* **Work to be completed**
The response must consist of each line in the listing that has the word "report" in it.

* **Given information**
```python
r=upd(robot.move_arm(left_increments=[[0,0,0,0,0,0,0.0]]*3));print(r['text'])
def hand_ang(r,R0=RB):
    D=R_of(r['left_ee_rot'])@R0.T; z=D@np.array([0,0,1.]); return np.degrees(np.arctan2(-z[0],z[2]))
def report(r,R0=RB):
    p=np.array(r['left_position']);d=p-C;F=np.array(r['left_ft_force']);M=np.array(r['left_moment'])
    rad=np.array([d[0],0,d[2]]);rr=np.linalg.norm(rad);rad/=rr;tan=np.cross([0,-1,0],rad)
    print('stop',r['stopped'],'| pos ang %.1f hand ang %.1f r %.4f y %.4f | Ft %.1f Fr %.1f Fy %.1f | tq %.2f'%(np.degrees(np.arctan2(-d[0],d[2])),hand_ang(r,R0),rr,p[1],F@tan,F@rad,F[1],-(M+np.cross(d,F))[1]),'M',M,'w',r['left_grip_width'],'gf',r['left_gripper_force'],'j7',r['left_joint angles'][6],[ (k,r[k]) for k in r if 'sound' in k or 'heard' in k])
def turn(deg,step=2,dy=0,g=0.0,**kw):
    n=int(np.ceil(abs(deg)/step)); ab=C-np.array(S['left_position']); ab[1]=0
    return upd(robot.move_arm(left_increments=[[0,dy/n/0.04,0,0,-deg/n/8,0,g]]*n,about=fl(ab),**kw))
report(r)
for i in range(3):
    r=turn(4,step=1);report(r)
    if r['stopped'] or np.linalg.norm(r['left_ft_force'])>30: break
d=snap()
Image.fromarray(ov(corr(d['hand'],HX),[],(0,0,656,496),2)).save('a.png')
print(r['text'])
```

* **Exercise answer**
def report(r,R0=RB):
report(r)
    r=turn(4,step=1);report(r)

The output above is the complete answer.